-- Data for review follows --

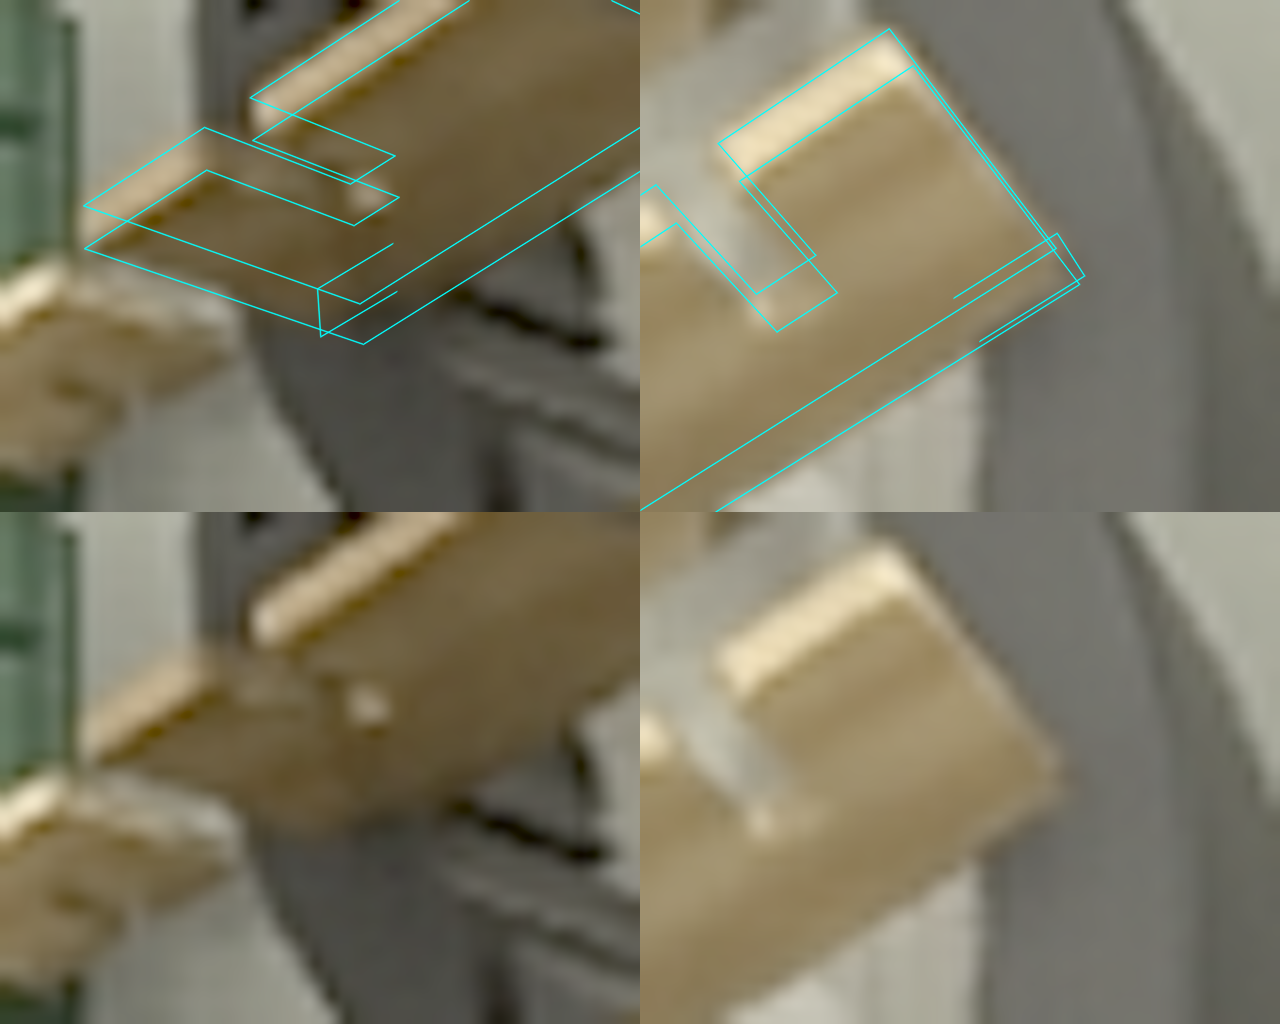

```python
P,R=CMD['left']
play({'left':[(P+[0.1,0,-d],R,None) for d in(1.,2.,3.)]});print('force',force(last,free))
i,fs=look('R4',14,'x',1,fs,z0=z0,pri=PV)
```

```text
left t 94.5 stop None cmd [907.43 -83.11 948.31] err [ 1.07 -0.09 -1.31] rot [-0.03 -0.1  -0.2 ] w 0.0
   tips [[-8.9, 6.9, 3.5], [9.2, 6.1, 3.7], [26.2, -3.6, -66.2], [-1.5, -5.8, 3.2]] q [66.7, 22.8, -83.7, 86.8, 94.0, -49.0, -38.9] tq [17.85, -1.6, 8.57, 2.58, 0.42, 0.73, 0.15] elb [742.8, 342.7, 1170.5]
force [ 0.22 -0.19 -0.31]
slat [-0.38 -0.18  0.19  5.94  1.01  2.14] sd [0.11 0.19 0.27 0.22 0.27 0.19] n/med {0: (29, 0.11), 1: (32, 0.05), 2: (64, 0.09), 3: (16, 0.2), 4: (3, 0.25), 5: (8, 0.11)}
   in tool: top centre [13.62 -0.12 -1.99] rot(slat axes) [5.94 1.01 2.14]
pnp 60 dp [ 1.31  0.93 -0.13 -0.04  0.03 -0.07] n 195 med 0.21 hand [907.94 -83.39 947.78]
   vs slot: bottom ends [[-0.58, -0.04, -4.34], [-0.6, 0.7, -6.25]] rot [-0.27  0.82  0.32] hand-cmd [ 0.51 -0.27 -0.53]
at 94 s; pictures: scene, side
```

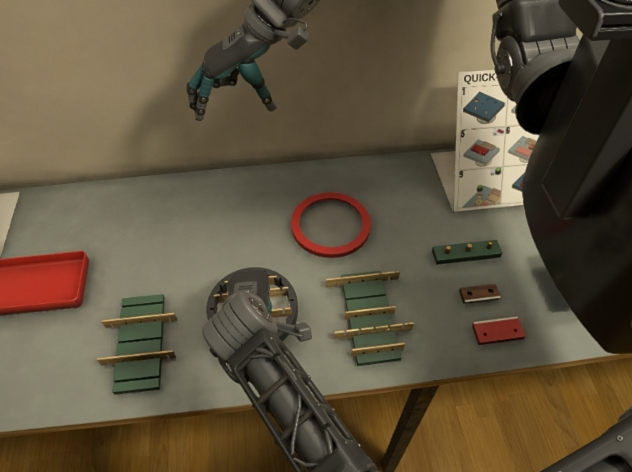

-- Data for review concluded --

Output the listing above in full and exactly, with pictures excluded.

```python
P,R=CMD['left']
play({'left':[(P+[0.1,0,-d],R,None) for d in(1.,2.,3.)]});print('force',force(last,free))
i,fs=look('R4',14,'x',1,fs,z0=z0,pri=PV)
```

```text
left t 94.5 stop None cmd [907.43 -83.11 948.31] err [ 1.07 -0.09 -1.31] rot [-0.03 -0.1  -0.2 ] w 0.0
   tips [[-8.9, 6.9, 3.5], [9.2, 6.1, 3.7], [26.2, -3.6, -66.2], [-1.5, -5.8, 3.2]] q [66.7, 22.8, -83.7, 86.8, 94.0, -49.0, -38.9] tq [17.85, -1.6, 8.57, 2.58, 0.42, 0.73, 0.15] elb [742.8, 342.7, 1170.5]
force [ 0.22 -0.19 -0.31]
slat [-0.38 -0.18  0.19  5.94  1.01  2.14] sd [0.11 0.19 0.27 0.22 0.27 0.19] n/med {0: (29, 0.11), 1: (32, 0.05), 2: (64, 0.09), 3: (16, 0.2), 4: (3, 0.25), 5: (8, 0.11)}
   in tool: top centre [13.62 -0.12 -1.99] rot(slat axes) [5.94 1.01 2.14]
pnp 60 dp [ 1.31  0.93 -0.13 -0.04  0.03 -0.07] n 195 med 0.21 hand [907.94 -83.39 947.78]
   vs slot: bottom ends [[-0.58, -0.04, -4.34], [-0.6, 0.7, -6.25]] rot [-0.27  0.82  0.32] hand-cmd [ 0.51 -0.27 -0.53]
at 94 s; pictures: scene, side
```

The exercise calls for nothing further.